In 2008, Bryan had to have surgery on his elbow. This is what he describes as probably the most trying time of his life. He had broken his arm, and while there was a lot of physical pain in this, there was probably more mental for the baseball loving guy. He was forced to stay in Arizona to go through a lot of rehab. This meant he couldn’t be doing one of the things he loves best, playing baseball. It was hard for him not to be there, playing the game and to go down to the field every day, unable to do much more than lift the little five lb weights there in attempt to strengthen his shoulders and arms.

Also hard for him during this time was the fact that he had to stay in Arizona for rehab. He couldn’t see his family for an entire year. Bryan was unable to play his favorite game OR see his family, he was stuck spending most of his time in rehab or observing the precious game he could no longer be a part of at that time. His healing time from his surgery wasn’t exactly healing in any way other than physical. He worked to speed the physical healing as much as he could and just continued to work his way through.
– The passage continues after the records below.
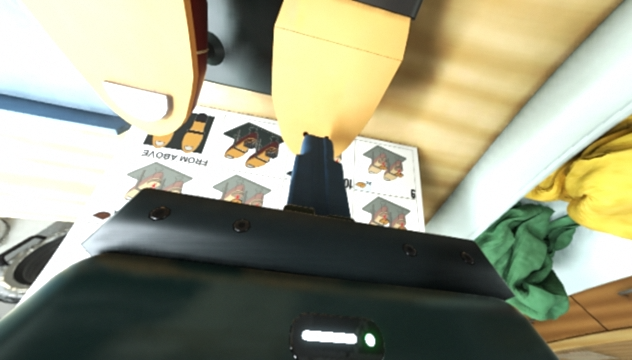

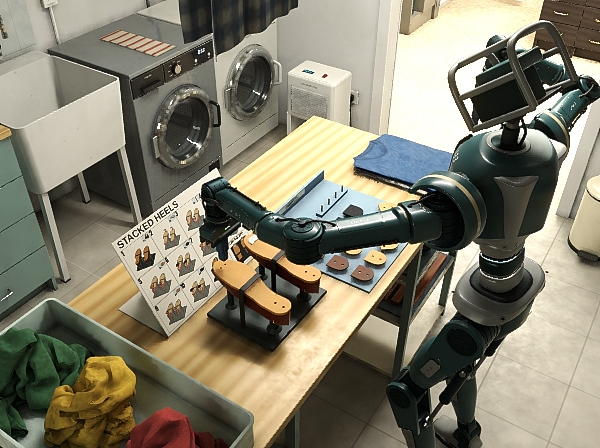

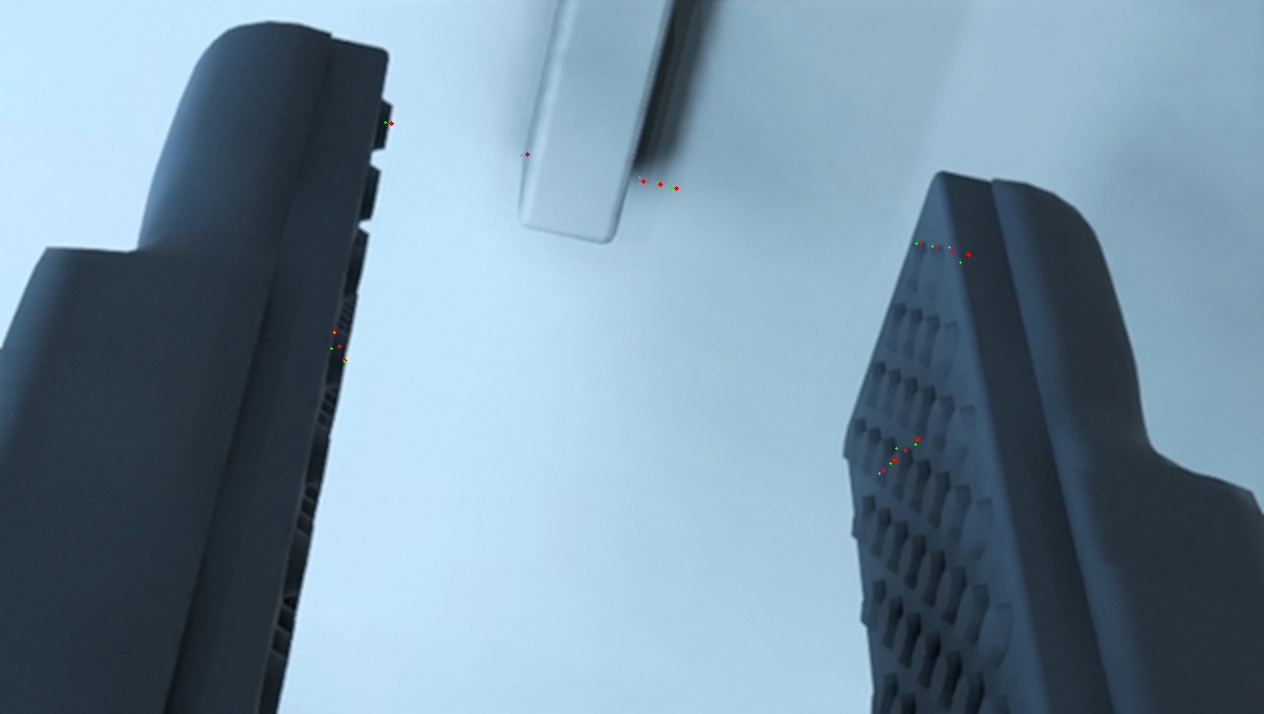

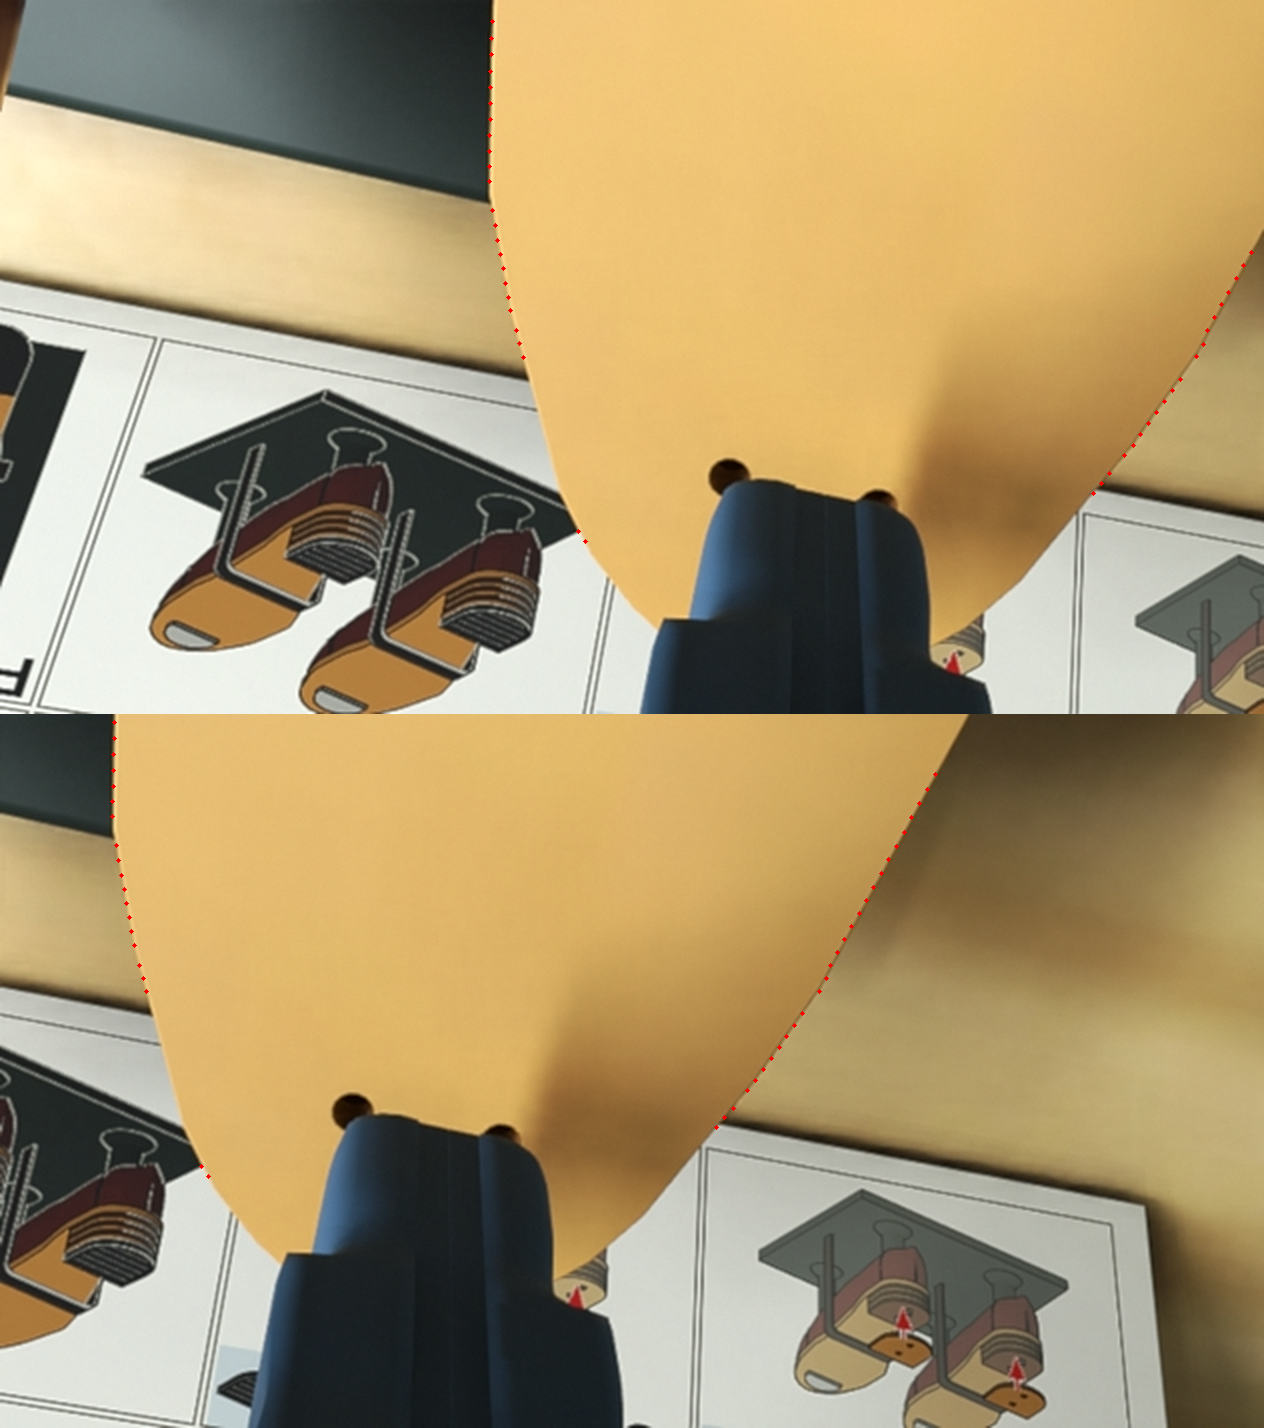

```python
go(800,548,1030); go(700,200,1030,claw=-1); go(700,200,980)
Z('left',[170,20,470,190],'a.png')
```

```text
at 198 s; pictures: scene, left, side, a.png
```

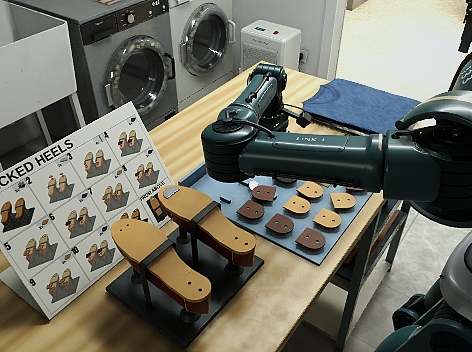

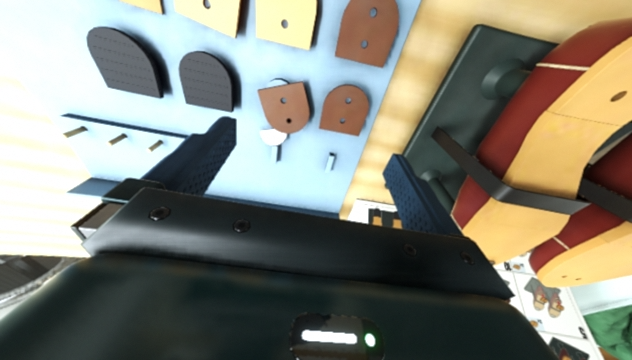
When asked something he’d never forget, I could practically see my uncle’s evil grin as he replied bitterly, “Your mom used to put soap in my eyes.” Although the two are very close, especially now, my uncle always seems to remember and love to remind my mom, of only the mean things they did to each other when they were younger. He loves to tease her by saying things like that. He’ll tell her “Remember when you tricked me into eating that pepper when I was little?” five minutes after we walk in the door for a visit. Even though he loves to tease her, my mom and her little brother are really close now, and love seeing each other. And he wasn’t, I’ve heard, without a few mean tricks of his own.
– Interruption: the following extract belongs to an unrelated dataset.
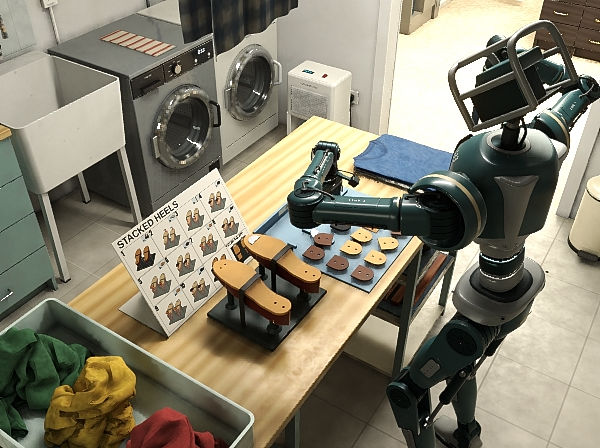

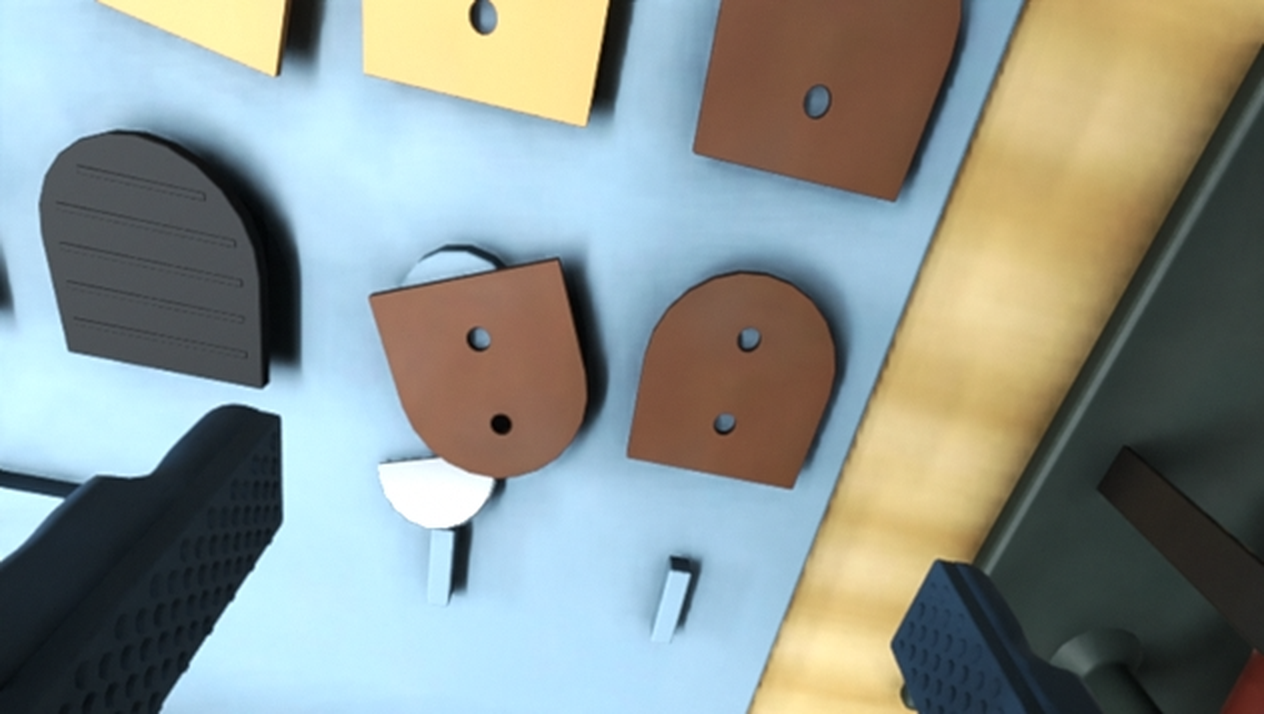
Bryan says he was a straight A student all the way through middle school. When he hit high school he got all A’s and B’s. But after that his grades dropped. He now says he wishes he had done better in that area, “It’s not really good. I regret it now; I wish I had done better in school. It’s always good to do well in school,” he advised.

Hotels, he said were as difficult part of daily life for him. Getting a bad hotel is never fun, but when you have to live in one, as he does it’s even worse. Sometimes you’ll have a roommate. You can get a good roommate, which is good, but after six months together it’s still pretty bad. Six months of sharing a room is enough to make one tired of nearly anyone. If you get a bad roommate then it’s even worse, and the six months become a nearly unbearable period of time.
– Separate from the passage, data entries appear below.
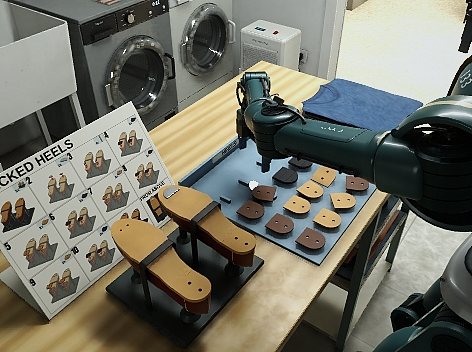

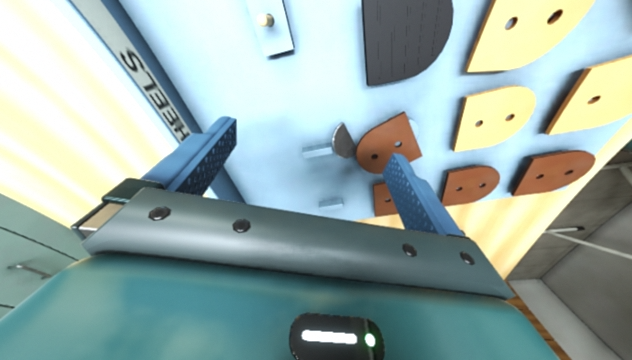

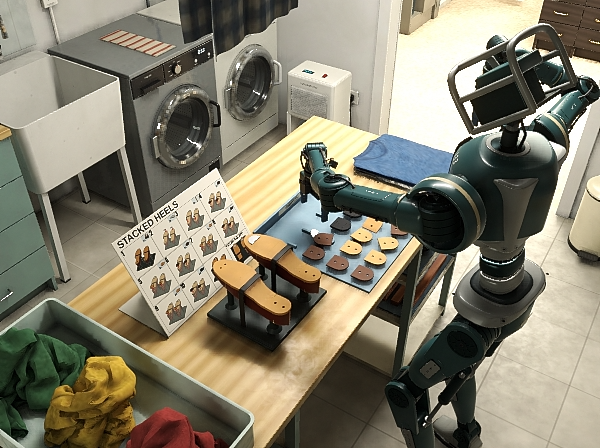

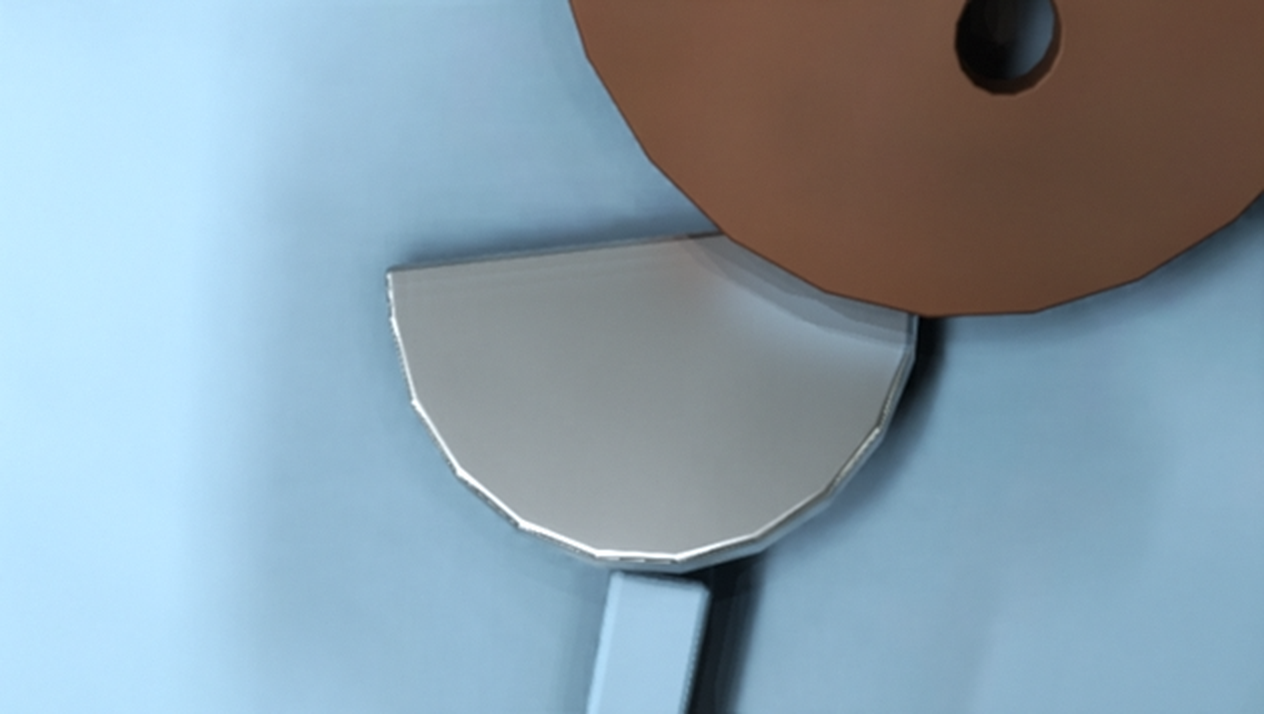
Finally I asked him about his diet. While most times I see him he eats fairly healthy, I asked if there was a specific diet he kept. I could hear him laugh when I said that. He told me there was not really any kind of specific diet he kept in season because it was so difficult to do so. “When you get out of a game you’re pretty much starving,” he said, “So you eat a lot of whatever they’re serving there, at the field, which a lot of times means peanut butter and jelly sandwiches and stuff like that.” He described how hard it was to eat healthy in such a situation, “You can’t really cook because you live in a hotel room, so a lot of the time,” he said, “I just end up eating out. I try to eat healthy when I come home though. It’s just a lot more difficult to do when in season.”